What is "Scientific Consensus" ?

I do not believe that “scientific consensus” is evidence, even when it exists.
Okay, scientific consensus is not evidence. What scientific consensus?
To me consensus is the informed, well considered, expert opinion based on the evidence at hand which has withstood extraordinary validation.
 
Jun 24, 2016, 11:00am

https://www.forbes.com/sites/startswithabang/2016/06/24/what-does-scientific-consensus-mean/#2440f8256bae

Ethan Siegel - Ph.D. astrophysicist, author, and science communicator, professor of physics and astronomy

What Does ‘Scientific Consensus’ Mean?

"… Both of these predictions were later borne out by observations, and to this day, the Big Bang is overwhelmingly accepted by scientists actively working in the field as the consensus position. What’s vital to realize about this is not that the consensus is immune to challenge; quite to the contrary, it’s important for these challenges to occur. It’s necessary for the progression of science that we dare our most cherished assumptions and conclusions to live up to the inquisitions posed to it by new data, methods, observations and tests. The cracks we find in our theories and ideas are what lead to scientific progress. And quite often, the people probing at the cracks are the very ones who oppose the consensus position.

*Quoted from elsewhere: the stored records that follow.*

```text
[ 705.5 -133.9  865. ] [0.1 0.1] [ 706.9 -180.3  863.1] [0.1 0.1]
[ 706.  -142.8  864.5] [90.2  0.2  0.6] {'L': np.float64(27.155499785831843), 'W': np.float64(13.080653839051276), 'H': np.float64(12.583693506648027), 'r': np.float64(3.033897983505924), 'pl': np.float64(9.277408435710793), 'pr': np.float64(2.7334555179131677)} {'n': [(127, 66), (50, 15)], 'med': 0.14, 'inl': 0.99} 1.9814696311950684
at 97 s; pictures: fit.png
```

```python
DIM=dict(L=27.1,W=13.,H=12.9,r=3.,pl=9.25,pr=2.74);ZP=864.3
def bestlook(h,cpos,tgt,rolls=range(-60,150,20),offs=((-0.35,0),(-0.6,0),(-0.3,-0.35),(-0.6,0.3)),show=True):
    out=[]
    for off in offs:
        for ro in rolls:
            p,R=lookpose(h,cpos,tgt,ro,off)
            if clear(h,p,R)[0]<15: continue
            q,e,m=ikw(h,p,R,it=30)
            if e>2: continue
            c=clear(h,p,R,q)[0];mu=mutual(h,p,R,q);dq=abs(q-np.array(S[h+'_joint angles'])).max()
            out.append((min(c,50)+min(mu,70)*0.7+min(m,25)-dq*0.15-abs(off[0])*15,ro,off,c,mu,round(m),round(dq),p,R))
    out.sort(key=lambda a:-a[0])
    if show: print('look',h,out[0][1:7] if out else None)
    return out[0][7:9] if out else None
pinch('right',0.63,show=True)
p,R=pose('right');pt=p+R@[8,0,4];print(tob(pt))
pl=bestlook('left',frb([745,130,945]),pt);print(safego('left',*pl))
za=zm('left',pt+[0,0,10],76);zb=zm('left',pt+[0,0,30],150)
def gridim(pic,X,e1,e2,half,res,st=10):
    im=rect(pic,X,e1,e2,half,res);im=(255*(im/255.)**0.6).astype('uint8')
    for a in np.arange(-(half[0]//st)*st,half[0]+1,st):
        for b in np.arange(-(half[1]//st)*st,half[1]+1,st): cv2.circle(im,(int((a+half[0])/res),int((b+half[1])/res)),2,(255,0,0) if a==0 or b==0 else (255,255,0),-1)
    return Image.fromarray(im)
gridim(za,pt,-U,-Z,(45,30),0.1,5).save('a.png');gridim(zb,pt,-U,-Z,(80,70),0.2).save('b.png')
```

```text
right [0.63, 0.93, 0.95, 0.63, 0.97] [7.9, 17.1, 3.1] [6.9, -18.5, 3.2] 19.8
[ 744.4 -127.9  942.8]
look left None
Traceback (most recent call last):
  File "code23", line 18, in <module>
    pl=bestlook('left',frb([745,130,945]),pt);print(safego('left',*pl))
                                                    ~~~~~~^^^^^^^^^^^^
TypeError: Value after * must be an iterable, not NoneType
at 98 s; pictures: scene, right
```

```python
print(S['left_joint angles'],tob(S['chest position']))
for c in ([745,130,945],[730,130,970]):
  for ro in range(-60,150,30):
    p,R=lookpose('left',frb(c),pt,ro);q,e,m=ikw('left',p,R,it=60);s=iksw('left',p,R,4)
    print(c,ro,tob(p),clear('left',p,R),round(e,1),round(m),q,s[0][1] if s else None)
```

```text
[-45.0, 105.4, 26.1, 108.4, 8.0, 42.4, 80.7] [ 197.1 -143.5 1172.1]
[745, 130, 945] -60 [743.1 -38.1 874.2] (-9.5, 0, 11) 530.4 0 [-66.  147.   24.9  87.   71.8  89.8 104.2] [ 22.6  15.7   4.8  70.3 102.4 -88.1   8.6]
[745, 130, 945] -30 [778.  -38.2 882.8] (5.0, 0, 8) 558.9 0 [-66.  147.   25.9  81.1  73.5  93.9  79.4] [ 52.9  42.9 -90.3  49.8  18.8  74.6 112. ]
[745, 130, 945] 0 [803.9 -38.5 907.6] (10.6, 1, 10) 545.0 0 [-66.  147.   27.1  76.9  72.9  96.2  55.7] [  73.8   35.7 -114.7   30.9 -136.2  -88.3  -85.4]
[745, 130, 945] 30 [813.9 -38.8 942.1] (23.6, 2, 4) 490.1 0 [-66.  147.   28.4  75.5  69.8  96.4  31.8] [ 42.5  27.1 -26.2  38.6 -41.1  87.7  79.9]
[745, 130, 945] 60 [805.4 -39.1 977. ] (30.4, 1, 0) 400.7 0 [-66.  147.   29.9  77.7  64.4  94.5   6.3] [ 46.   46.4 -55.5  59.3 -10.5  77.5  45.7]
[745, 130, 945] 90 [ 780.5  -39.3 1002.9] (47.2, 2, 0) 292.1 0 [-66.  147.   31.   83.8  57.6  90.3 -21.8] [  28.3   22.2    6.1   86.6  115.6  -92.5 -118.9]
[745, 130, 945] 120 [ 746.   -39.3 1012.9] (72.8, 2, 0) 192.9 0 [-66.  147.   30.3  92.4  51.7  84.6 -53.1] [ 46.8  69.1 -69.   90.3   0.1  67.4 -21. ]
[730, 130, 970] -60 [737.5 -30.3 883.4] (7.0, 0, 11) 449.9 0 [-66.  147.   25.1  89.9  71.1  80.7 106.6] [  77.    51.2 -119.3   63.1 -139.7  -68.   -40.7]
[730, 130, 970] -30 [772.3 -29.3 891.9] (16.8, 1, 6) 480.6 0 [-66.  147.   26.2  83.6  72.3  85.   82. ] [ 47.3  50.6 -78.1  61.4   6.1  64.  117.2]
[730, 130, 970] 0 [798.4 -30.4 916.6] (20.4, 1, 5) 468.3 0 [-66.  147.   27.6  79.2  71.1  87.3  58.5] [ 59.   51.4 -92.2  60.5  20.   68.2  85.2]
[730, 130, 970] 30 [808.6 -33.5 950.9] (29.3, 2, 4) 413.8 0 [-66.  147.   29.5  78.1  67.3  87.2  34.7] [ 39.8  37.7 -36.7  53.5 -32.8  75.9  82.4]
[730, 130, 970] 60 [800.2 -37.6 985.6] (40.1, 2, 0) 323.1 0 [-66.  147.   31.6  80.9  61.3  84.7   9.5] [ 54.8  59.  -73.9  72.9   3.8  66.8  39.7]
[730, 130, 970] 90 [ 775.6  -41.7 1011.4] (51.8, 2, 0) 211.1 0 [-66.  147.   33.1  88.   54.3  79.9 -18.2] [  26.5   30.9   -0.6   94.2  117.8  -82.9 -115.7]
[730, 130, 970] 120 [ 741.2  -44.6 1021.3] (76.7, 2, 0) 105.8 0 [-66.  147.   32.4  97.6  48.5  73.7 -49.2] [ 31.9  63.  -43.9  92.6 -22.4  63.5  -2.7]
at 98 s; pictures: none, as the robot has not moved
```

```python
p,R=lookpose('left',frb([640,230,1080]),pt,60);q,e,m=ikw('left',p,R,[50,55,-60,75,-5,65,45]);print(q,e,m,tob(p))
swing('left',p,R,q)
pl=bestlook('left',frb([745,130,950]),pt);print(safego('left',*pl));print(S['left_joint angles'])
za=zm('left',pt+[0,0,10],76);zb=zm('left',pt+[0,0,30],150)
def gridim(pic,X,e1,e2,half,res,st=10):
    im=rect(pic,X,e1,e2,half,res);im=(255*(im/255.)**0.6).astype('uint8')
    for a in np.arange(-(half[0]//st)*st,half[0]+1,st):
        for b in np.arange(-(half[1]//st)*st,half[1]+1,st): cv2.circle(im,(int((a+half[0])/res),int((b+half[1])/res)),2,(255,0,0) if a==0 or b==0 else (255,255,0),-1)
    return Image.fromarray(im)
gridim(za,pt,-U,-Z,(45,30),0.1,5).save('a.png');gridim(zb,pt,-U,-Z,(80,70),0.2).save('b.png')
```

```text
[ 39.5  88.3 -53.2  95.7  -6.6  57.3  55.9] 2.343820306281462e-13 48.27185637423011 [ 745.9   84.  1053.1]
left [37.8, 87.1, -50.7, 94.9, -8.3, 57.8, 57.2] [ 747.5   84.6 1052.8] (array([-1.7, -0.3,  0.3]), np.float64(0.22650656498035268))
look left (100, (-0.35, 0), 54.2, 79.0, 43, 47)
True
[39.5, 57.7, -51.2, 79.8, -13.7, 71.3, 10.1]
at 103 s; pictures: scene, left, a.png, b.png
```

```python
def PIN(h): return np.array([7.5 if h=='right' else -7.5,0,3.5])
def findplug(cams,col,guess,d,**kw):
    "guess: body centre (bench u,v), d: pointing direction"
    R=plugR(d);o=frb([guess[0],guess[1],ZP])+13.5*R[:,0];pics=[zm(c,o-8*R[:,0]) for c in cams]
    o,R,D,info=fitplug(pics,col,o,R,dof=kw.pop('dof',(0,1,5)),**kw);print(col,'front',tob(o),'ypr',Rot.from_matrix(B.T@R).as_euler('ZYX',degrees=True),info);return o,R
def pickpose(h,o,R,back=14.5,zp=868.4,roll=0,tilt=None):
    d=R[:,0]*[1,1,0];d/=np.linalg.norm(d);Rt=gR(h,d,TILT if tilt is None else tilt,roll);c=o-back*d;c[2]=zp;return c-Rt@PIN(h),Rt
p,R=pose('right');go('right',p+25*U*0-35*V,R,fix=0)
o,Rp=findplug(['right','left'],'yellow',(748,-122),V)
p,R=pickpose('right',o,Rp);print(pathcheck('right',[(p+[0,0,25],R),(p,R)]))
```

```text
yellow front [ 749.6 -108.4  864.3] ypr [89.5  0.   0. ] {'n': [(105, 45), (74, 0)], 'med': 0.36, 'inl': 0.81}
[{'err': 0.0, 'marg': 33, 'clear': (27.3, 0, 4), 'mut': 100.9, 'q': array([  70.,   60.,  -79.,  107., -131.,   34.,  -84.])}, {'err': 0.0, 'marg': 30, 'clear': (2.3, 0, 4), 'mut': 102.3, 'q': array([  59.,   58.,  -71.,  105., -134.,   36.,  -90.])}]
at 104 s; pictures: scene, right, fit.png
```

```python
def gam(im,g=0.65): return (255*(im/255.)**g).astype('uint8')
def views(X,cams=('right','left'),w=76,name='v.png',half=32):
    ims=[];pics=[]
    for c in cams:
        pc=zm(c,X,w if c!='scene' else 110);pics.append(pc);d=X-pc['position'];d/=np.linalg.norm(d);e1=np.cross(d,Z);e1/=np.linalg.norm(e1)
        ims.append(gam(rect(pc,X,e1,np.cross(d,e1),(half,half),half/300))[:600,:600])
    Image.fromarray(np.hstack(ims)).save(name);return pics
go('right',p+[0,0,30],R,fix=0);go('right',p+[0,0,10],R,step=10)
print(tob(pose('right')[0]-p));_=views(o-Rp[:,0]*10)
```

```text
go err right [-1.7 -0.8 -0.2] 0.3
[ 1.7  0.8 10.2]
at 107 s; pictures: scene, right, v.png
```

But with that in mind, when we talk about science being settled, we’re not talking about “scientific consensus” as the final answer, but rather as the starting point that everyone agrees on. Future research is usually not based on trying to find alternatives that work better (although we’re always open to it), but rather on how to refine and better understand what’s going on.

The scientific consensus may turn out to be incomplete, and it’s conceivable (but not likely) that in some of these cases, there may turn out to be a better explanation for what’s occurring. But there is no scientific conspiracy or collusion. To make it as a scientist, you have to be passionate about relentlessly pursuing the truth the Universe tells us about itself, no matter where it leads you. You have to be willing to challenge your assumptions, to test them, and to build off of the quality work of others. Your results must be independently reproducible, and your conclusions must be consistent with the full suite of results that are out there, both in your sub-field and in related fields.

If you want to construct an accurate picture of what governs the Universe, you need to build on all that we’ve learned up to this point. And when we say “scientific consensus,” that’s what we’re talking about: things we’ve already learned, and the solid foundation for where we go from here. And if there really is a problem with the consensus, it’s going to be the internal community of experts within that sub-field that’s going to find it. Believe me: as a scientist, there’s nothing we like more than learning something surprising and new."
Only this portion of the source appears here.